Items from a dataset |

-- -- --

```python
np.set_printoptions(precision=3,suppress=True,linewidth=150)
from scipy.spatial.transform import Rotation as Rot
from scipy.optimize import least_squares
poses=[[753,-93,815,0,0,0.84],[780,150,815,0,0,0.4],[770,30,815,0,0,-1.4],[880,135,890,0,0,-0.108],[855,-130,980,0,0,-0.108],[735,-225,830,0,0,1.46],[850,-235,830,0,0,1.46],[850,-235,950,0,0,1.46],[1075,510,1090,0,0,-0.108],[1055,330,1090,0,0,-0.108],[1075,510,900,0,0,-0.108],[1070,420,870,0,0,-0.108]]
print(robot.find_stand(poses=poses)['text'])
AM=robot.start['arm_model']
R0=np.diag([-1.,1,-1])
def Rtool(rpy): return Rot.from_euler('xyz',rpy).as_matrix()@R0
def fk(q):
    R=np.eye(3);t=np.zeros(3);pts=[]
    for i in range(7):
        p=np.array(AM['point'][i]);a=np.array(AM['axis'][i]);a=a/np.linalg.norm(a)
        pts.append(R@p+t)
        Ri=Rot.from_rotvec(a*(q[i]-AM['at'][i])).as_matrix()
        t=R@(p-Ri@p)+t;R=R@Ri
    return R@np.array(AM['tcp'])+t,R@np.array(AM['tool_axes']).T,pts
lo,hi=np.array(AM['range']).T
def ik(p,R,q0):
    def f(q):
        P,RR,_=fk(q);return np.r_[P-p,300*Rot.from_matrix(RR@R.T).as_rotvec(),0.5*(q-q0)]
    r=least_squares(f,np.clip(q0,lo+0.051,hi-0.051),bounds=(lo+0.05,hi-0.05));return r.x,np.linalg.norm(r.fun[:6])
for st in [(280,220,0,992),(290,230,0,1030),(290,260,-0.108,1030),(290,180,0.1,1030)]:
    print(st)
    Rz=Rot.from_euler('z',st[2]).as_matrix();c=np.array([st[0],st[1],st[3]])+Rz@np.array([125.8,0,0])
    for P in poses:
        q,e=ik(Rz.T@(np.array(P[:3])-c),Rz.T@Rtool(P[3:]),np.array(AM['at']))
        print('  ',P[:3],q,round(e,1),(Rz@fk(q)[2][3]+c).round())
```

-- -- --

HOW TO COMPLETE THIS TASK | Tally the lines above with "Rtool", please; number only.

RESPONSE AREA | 2